We’re going to see an increasing amount of banks and lending institutions, especially the lending institutions all day to subprime side of things take a hit if not there already. We already see that with lending platforms and lending programs dry up, whereas they used to be aggressive. We’re taking those lemons from the bank and turning them lemonade. Not just lemonade but Limoncello. We’re adding some kick to it because as a note investor, as a bank, when we buy debt and become the bank, we are making America great again one defaulted borrower at a time. You may laugh about that. I’m going to give you an example.
I got a list of some notes in and I make an offer on 50 of them and end up say with 30 of them after due diligence and pricing and back and forth and markets and doing all our shenanigans. Those 30 mortgages, here’s the thing that changes. One, if we can negotiate loan modifications, forbearance agreements, trial payment plans with those borrowers, that not only saves that borrower, it saves a whole neighborhood. Let’s face it. What happened with a lot of people years ago is when they bought or had a property or trying to fix it up and the market went south.
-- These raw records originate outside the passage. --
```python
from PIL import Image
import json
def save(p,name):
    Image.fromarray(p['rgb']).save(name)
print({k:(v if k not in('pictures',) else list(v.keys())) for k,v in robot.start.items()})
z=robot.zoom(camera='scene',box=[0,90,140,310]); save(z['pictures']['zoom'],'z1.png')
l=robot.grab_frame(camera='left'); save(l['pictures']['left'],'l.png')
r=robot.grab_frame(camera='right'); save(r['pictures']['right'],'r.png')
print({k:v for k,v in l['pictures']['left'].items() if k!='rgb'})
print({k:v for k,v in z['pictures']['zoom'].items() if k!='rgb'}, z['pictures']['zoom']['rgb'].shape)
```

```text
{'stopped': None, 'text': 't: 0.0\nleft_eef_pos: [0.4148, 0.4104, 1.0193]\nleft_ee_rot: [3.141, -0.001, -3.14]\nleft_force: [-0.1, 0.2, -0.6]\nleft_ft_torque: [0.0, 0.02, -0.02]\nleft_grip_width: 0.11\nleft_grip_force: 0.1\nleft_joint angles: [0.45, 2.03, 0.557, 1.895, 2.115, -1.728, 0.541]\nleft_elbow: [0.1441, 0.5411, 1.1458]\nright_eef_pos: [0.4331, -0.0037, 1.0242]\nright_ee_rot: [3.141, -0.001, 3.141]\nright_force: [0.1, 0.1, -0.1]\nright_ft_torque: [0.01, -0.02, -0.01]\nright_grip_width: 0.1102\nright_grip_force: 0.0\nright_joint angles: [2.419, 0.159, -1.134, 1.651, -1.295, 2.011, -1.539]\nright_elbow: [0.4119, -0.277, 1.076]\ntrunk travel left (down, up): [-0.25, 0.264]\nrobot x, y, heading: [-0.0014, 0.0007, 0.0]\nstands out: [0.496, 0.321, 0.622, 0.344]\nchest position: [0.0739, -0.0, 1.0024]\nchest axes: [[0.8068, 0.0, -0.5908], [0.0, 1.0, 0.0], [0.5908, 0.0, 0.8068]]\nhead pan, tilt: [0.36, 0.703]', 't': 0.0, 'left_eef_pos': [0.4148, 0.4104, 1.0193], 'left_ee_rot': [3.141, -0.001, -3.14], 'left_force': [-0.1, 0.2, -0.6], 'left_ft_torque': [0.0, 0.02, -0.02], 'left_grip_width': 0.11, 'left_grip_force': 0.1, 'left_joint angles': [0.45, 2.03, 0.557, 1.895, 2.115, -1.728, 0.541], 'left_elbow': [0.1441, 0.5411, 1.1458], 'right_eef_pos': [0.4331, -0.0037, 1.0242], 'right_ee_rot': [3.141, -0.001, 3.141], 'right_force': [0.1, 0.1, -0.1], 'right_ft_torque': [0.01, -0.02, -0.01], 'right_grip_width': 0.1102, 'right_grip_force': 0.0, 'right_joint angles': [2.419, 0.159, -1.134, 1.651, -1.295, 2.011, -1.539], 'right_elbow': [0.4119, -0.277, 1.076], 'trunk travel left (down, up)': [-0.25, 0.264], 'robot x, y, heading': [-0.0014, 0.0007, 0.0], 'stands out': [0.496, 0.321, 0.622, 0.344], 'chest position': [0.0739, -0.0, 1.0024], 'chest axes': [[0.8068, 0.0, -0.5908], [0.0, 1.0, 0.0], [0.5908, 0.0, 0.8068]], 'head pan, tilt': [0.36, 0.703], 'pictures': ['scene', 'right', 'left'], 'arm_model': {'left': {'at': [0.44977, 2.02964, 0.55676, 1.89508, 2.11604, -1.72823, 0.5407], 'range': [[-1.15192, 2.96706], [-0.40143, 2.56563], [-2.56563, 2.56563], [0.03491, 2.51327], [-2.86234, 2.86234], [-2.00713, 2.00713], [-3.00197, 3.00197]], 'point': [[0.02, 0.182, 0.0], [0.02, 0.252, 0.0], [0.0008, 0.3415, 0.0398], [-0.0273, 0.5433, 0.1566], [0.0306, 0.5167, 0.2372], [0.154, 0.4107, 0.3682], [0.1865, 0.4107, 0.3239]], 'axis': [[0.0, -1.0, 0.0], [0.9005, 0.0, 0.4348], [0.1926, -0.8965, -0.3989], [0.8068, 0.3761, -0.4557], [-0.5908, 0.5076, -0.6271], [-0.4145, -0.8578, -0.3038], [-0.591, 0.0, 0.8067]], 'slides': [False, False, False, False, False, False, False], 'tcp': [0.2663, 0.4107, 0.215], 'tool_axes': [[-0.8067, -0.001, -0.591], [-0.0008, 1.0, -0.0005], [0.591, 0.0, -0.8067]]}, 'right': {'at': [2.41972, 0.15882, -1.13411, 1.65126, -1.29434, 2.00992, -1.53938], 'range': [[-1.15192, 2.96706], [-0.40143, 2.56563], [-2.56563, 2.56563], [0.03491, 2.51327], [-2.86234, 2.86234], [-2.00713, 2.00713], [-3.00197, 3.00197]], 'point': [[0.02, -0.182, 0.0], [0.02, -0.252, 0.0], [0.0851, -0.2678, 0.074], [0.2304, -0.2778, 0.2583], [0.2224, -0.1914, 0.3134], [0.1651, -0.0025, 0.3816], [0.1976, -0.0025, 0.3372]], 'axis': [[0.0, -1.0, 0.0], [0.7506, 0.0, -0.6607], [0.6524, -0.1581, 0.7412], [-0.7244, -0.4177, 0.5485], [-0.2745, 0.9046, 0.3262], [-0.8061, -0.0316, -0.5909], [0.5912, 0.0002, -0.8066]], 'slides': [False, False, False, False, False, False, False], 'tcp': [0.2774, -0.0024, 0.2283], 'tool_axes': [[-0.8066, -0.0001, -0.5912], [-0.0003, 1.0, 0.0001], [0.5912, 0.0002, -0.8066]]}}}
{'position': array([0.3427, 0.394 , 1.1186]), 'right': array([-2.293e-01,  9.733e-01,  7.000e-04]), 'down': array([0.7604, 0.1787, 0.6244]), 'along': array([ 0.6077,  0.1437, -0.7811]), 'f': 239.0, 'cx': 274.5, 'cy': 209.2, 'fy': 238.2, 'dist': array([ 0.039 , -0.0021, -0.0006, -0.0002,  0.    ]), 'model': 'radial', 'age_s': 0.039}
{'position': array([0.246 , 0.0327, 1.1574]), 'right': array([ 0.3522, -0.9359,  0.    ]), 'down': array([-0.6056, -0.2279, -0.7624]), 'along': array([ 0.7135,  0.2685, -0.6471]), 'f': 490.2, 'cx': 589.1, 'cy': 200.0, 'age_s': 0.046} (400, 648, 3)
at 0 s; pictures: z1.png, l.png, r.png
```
For every foreclosure on a block, it affects the neighborhood $10,000 to $15,000 per house. When you have a wave of foreclosures, you will waive a default in a specific area, it reduces the value for everybody.
I had that happen to me. I bought a house not too far from here. It was a beautiful house. I was excited. The value is $300,000. It needs some work. There was a divorce issue. Borrowers were wanting to get rid of it. What they owed for it was $180,000. They needed about $30,000, upkeep work to it to get it up to where it’s perfect. I was like, “$300,000? I can pick it up for $180,000, be into it at $210,000 at $0.70 on the dollar and then get the thing sold. That’d be awesome.” I bought it as the cusp of things went south. I can remember I was still working in the mortgage business. It’s one of my last days and I went and closed on this property. I was excited. I flipped another property and made a $40,000 in profits for myself. I struck a change for my investors that funded that deal for me. We were excited about this deal. In the next 90 days as we’re working through rehabs and working for getting contractors here, a wave of foreclosures happened in that neighborhood. I watched the values drop from $300,000 to $270,000 to $250,000 to $210,000 to $180,000 to $150,000.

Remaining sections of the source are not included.